Today, the property is still commanding attention. It hit the market and the MLS in late afternoon on Sunday, April 12, and within an hour a broker was urgently requesting a showing. Seeing the property that evening, the broker’s client made an offer.

So did five other buyers who saw the house in the next two days. Others who attended the 20 showings did not submit offers because the house was as good as sold.

Why the fuss? As always, asking price – just $175,000 – was a huge factor, as was the location/neighborhood.

But above all, the home’s period character drew buyers, said Diane Maines, marketing director for listing brokers Jason Miller and Bridget King of The Maine Real Estate Network.
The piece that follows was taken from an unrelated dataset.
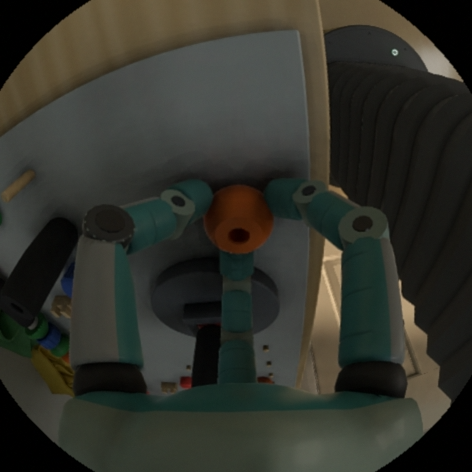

“On the West Coast, this style of house – called ‘mid-century-modern’ – has been increasingly popular the past few years,” Maines said.
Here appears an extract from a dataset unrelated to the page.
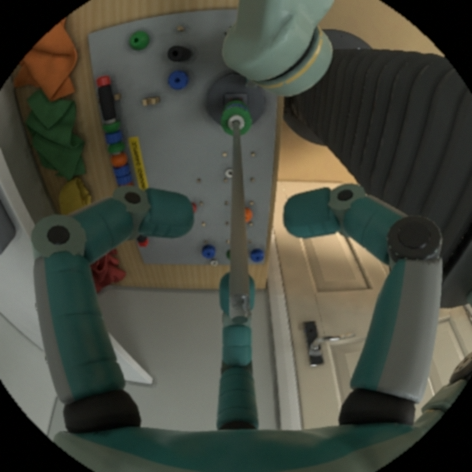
“But in Maine, the phenomenon is relatively new, and of course there is very little inventory in this style and with the same kind of retro appeal.”

Enhancing that appeal is the home’s condition, Maines emphasized.
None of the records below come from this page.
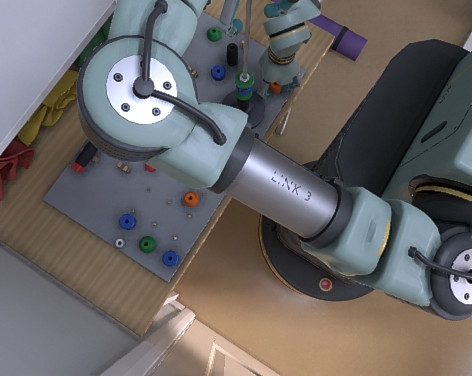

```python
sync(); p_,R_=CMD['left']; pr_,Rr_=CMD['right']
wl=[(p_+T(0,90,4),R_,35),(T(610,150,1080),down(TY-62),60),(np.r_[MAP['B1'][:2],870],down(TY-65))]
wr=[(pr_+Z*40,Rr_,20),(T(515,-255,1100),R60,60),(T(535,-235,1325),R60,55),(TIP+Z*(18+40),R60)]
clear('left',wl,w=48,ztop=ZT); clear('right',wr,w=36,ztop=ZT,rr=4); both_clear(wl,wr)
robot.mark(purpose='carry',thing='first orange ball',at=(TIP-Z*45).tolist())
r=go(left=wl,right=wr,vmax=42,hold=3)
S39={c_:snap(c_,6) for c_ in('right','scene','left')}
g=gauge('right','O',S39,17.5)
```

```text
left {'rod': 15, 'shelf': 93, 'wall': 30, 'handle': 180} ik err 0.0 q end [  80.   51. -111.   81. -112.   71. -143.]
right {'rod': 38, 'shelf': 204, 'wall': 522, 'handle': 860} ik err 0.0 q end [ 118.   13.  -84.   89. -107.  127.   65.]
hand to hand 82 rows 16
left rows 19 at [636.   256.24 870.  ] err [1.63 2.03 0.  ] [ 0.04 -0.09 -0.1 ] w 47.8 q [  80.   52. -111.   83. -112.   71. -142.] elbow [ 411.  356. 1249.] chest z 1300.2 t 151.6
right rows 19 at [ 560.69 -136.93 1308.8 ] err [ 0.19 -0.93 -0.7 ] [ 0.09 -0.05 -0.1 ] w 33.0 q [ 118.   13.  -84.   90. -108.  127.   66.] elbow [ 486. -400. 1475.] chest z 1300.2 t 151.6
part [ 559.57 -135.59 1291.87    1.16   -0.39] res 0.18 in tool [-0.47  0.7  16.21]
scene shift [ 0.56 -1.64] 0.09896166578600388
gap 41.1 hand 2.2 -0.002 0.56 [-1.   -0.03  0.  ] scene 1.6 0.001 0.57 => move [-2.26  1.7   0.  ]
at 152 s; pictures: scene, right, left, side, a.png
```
“We see so many older homes to which successive owners have made big changes over the years. This is a rare example of a (three-owner) vintage home that’s been very well preserved as well as maintained, exactly as it was designed and built. The only exception would be kitchen appliances that have needed to be replaced.

“Not that long ago, people would have dismissed the house as dated. Now, tons of people gravitate to the retro charm.”

As examples, Maines points to the Chiclets-size tiles in the main-level full bath and the kitchen and laundry room backsplashes, all in pristine condition. There’s a wonderful variety of light fixtures. Woodwork is high-grade (as is even the faux-wood paneling) and unblemished by day-to-day family life; closet doors are as unmarked as the ceiling beams. Rugs, too, are spotless.

The first floor of the 1,638-square-foot home provides two bedrooms (note the lighted, cedar, triple-closet in the master); bath; laundry;  and an open-plan main living area that extends from kitchen through dining and living spaces, all extra-bright thanks to large windows and southeasterly orientation. Look closely and you can see glitter amid the patterns of the textured ceiling.

Most of the daylight downstairs is finished as a guest suite: bedroom, bath, and a big, open living/entertaining room with bar and built-ins and kitchenette. And paneling.

For now, anyway, fabric decor is perfectly suited to the era. Efficiency, in the form of a newer Buderus boiler and a new, rubberized roof, has moved into the 21st century.

The 10,000-square-foot lot features mature shrubs including hollies; a great, stone fireplace for cooking, out back; and a large shed for storing mower and other garden tools.

Next door at the corner, a double lot’s expanse of lawn provides a wonderful green buffer. Exactly as it has done since 1968.